Data Mining for Fund Raisers
This is a repost of a Goodreads' review I did a little over 4.5 years ago, for a book I read twelve (12) years ago, which seemed relevant, as the industry seems to be picking up a data-driven focus. Plus, the world is now being transformed by advances in machine learning, particulary deep learning, and the large data sets and complexity of donor actions should greatly benefit from analysis.
Data Mining for Fund Raisers: How to Use Simple Statistics to Find the Gold in Your Donor Database Even If You Hate Statistics: A Starter Guide
by Peter B. Wylie
My rating: 4 of 5 stars
My spouse, at times a development researcher of high-net worth individuals, was given this book because she was the 'numbers' person in the office. Since my undergraduate was focused on lab-design, including analysis of results using statistics, I was intrigued and decided to read it. Considering my background, I found some of the material obvious, while other aspects were good refreshers on thinking in terms of statistics.

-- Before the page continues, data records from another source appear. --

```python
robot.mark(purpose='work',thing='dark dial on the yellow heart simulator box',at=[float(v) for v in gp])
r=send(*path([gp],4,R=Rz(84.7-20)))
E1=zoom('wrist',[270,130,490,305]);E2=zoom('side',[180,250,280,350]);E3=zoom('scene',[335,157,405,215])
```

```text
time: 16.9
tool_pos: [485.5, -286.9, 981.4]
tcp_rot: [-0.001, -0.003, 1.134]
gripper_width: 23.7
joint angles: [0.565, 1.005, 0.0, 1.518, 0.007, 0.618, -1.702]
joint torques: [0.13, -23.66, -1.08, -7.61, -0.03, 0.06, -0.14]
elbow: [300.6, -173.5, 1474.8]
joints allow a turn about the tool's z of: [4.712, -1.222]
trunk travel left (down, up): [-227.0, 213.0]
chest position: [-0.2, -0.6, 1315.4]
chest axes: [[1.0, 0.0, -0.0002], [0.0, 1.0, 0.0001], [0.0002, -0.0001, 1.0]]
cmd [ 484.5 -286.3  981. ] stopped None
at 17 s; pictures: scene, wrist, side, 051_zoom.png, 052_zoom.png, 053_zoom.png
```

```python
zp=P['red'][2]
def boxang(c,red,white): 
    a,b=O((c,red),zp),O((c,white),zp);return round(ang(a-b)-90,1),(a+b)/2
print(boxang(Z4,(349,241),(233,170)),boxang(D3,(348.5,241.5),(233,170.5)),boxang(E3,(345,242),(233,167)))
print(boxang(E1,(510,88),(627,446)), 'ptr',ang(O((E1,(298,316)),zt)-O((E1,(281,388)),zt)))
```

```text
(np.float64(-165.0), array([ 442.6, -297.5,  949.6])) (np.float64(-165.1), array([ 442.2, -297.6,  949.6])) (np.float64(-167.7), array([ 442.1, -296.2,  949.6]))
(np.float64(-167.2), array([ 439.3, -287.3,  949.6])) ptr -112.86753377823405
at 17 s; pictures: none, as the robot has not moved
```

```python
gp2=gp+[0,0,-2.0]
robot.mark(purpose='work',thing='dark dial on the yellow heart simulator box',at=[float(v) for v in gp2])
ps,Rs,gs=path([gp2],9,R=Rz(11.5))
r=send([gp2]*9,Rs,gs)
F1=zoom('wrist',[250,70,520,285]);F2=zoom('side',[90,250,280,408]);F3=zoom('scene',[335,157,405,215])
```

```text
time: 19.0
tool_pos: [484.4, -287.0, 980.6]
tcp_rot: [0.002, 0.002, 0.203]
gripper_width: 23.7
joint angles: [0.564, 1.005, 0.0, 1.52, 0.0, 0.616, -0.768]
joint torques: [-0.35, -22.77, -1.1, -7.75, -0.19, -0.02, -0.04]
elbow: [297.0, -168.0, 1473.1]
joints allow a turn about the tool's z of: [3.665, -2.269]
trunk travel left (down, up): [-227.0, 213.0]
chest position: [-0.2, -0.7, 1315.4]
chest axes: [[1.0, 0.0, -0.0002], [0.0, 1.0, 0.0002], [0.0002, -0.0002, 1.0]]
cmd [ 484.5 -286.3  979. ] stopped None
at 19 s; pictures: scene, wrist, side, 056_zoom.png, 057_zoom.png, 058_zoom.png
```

Below is the synopsis I wrote at the time I read it:
Purpose of Book
- To provide a general outline of a statistically-oriented method to improve funding activities by mining your current donor database
- To provide general techniques for analyzing data, as well as provide cautions against bad techniques
How the Process Can Improve Endowment Activities
- Allows the organization to more accurately target quality prospects, either to increase participation rates, or to find major givers more inclined to donate
- Allows the organization to reduce costs, or more effectively use limited resources, i.e., phone smaller sets of people, limit the size of mailings, while increasing donations
Outline of Method (Non-Technical)
- Export sample of donor database
- Split sample into smaller components
- Find relationships between donor features and giving
- Select the significant variables
- Develop scoring system
- Validate findings
- Test finding on limited appeals and compare results
- Assumes the donor data is extractable and randomized
- Requires export from donor database, or access via SQL
- Assumes additional software for statistics (DataDesk, SAS, SPSS)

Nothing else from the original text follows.